Dermokozmetik ürünlerin mutlaka bir eczacıya danışılarak alınması gerektiğine dikkat çeken Uluslararası Geleceğin E hali Yürütme Kurulu Üyesi Ecz. Neylan Zırhlıoğlu, “Kozmetik ürünler cildi güzelleştiren, dermokozmetik ürünler ise tedavi eden ya da tedaviye yardımcı ürünlerdir ve bunlar içlerinde aktif madde içerirler.”
“Dermokozmetik ürünler eczanelerden tüketicilere ulaştırılıyor ve içlerinde tedavi edici ürünler olduğu için bunların üretim aşamalarında zararsızlık, stabilite testleri yapılıp etken maddenin oranları ölçülüyor. Dolayısıyla bu ürünler mutlaka eczanelerden ve eczacı danışmanlarından alınmalıdır.”
“Hekimler de eczacılar da bu konuda öneride bulunabiliyor. Çünkü eczacılar olarak biz üniversitelerde fitoterapi, farmakognozi, kozmetoloji eğitimleri alıyoruz. Dolayısıyla biz bunlarla bir mesleki etkinliğe sahip oluyoruz. Eczacı bu konuda tavsiye gücü en yüksek meslek grubudur.” diye konuştu.
“Rafine gıdalardan kesinlikle uzak durulmalı”
Uluslararası Geleceğin E hali Yürütme Kurulu Üyesi Ecz. Selim Parlak da, şişmanlık ve beslenme ilişkisine dikkat çekti.
Parlak, “Yaşamsal fonksiyonlarımızın devamı için gerekli olan bazal enerjimizin ve harcadığımız enerjinin sürekli olarak üzerinde kalori alınırsa, düzenli olarak yaş alımına paralel olarak da kilo alınmaktadır.” dedi.

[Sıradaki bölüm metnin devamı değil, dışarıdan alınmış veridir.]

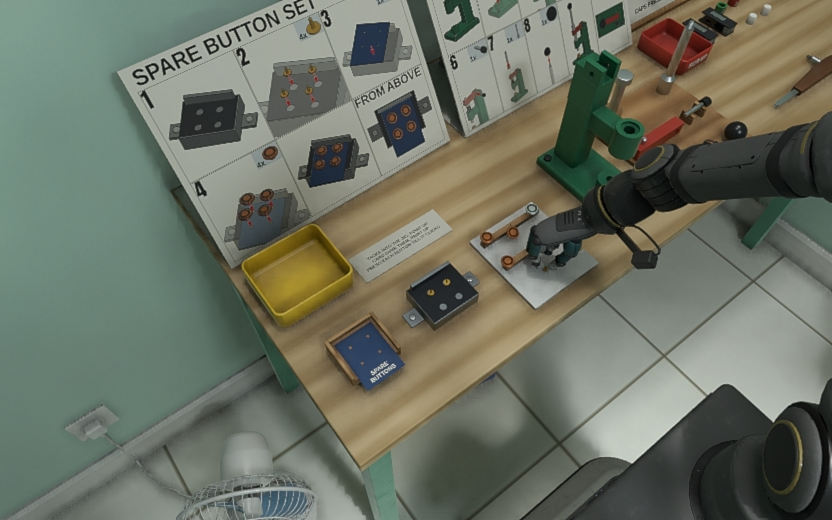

Sağlıklı bir yaşam için temel ihtiyaçların sağlıklı ve dengeli beslenmek, bol su tüketmek, sağlıklı uyku uyumak ve düzenli olarak egzersiz yapmak olarak sıralayan Parlak şöyle devam etti:
“Haftada en az üç gün düzenli egzersiz yapılması önerilmektedir. Günde en az yarım saat, spor kıyafetleri ile sağlıklı yaşam hedefiyle yürüyüşler yapılmalıdır. Buna düzenli vakit ayırılamıyorsa, hiç değilse arabaya, asansöre vb. bağımlı yaşamlardan kurtulmaya çalışılmalıdır.”
“Tüm canlıların yaşamlarının devamı için gereken; oksijen, besin ve sudur. Sağlıklı yaşam bu temel ihtiyaçların temini kadar denge, miktar ve kalitesine de bağlıdır. Beslenmemizden katı bir şekilde uzak tutmamız gereken besinlerin başında rafine gıdalar, özellikle rafine yani işlem görmüş, doğallığını yitirmiş, faydası kalmamış olan karbonhidratlar gelmektedir.”

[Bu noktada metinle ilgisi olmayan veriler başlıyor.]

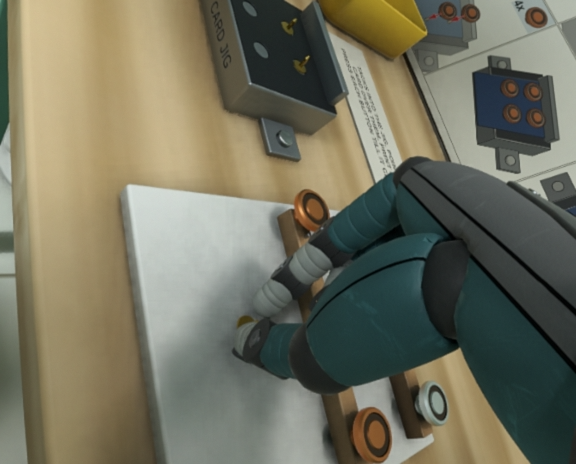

“Bunlar da başlıca beyaz un, beyaz şeker ve tüm alkollerdir. Sağlıklı beslenme ile kast edilen aslında dengeli ve dönüşümlü beslenmedir. Beslenme bir alışkanlıktır. Beslenmeyi, ailesel, yöresel, kişisel, bilgi, görgü ve maddi etkileyen çok sayıda faktör vardır.”

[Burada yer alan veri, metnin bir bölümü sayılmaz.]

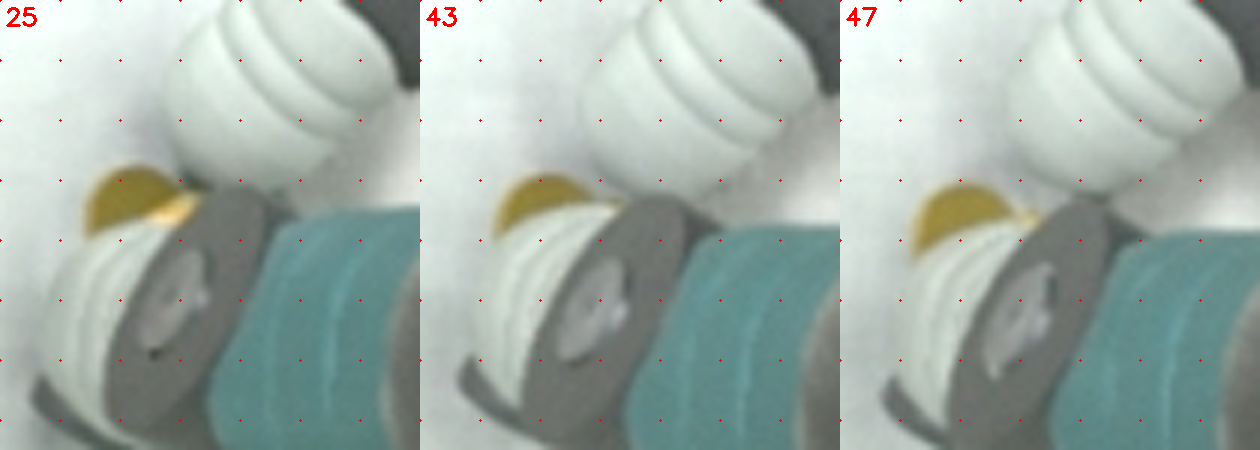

“Sağlıklı yaşam için ya da hastalıklardan uzak olabilmek için beslenme önemlidir, o zaman halkımızın bu konuyu öğrenmesinde biz Eczacılara önemli bir görev daha düşmektedir. Bize danışan herkese ama öncelikle hastalarımıza, beslenmeleri ile ilgili bilgi vermemiz gerekir.”